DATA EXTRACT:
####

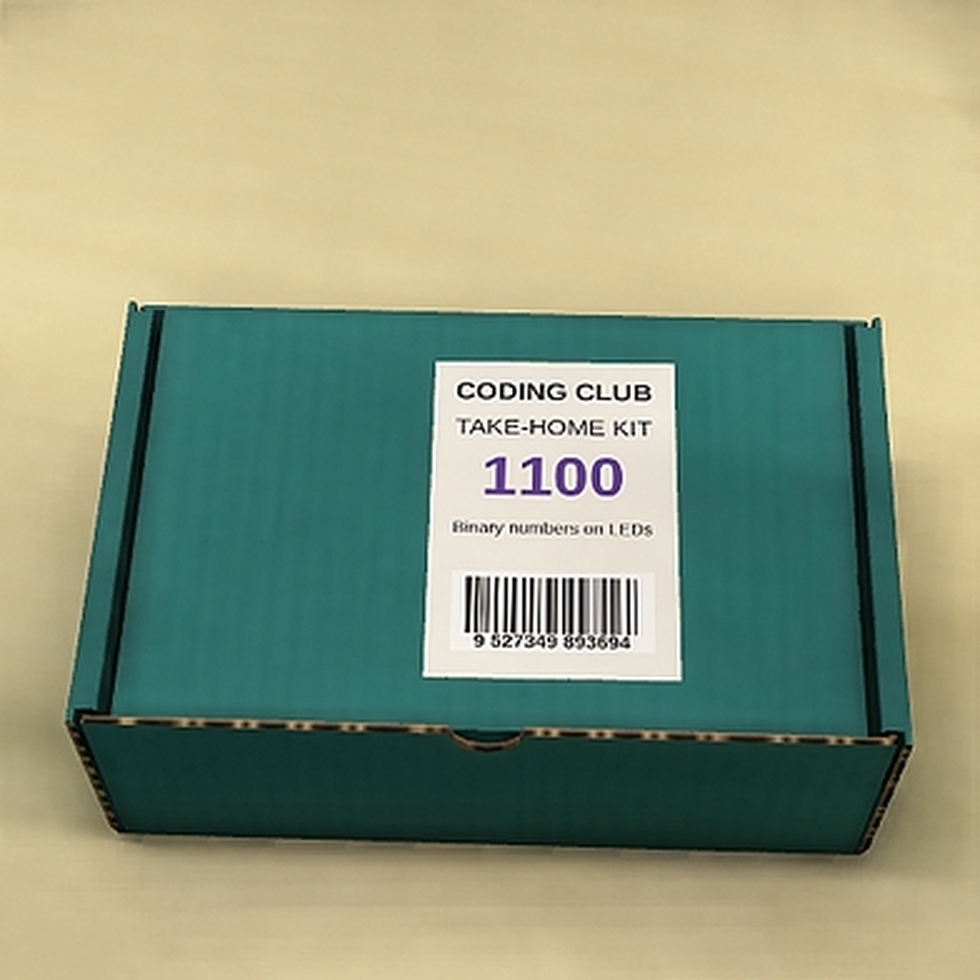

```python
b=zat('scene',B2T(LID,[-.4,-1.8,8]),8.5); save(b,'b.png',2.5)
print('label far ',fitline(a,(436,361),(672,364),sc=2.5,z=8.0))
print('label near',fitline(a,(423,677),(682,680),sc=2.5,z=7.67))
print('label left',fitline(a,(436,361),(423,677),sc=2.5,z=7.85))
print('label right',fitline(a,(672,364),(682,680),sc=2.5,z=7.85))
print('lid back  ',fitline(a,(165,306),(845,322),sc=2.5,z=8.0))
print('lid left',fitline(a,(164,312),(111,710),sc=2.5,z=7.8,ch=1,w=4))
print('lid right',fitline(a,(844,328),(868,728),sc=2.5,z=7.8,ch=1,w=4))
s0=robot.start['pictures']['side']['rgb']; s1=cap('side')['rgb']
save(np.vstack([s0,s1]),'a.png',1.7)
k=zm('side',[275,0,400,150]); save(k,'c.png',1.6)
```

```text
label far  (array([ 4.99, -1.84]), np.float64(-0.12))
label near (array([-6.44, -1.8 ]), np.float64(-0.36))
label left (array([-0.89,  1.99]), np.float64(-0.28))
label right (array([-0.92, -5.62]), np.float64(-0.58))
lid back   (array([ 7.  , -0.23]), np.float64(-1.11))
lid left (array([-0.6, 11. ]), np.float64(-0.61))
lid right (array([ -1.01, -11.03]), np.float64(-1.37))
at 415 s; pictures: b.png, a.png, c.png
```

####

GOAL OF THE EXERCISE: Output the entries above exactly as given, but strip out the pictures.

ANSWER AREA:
```python
b=zat('scene',B2T(LID,[-.4,-1.8,8]),8.5); save(b,'b.png',2.5)
print('label far ',fitline(a,(436,361),(672,364),sc=2.5,z=8.0))
print('label near',fitline(a,(423,677),(682,680),sc=2.5,z=7.67))
print('label left',fitline(a,(436,361),(423,677),sc=2.5,z=7.85))
print('label right',fitline(a,(672,364),(682,680),sc=2.5,z=7.85))
print('lid back  ',fitline(a,(165,306),(845,322),sc=2.5,z=8.0))
print('lid left',fitline(a,(164,312),(111,710),sc=2.5,z=7.8,ch=1,w=4))
print('lid right',fitline(a,(844,328),(868,728),sc=2.5,z=7.8,ch=1,w=4))
s0=robot.start['pictures']['side']['rgb']; s1=cap('side')['rgb']
save(np.vstack([s0,s1]),'a.png',1.7)
k=zm('side',[275,0,400,150]); save(k,'c.png',1.6)
```

```text
label far  (array([ 4.99, -1.84]), np.float64(-0.12))
label near (array([-6.44, -1.8 ]), np.float64(-0.36))
label left (array([-0.89,  1.99]), np.float64(-0.28))
label right (array([-0.92, -5.62]), np.float64(-0.58))
lid back   (array([ 7.  , -0.23]), np.float64(-1.11))
lid left (array([-0.6, 11. ]), np.float64(-0.61))
lid right (array([ -1.01, -11.03]), np.float64(-1.37))
at 415 s; pictures: b.png, a.png, c.png
```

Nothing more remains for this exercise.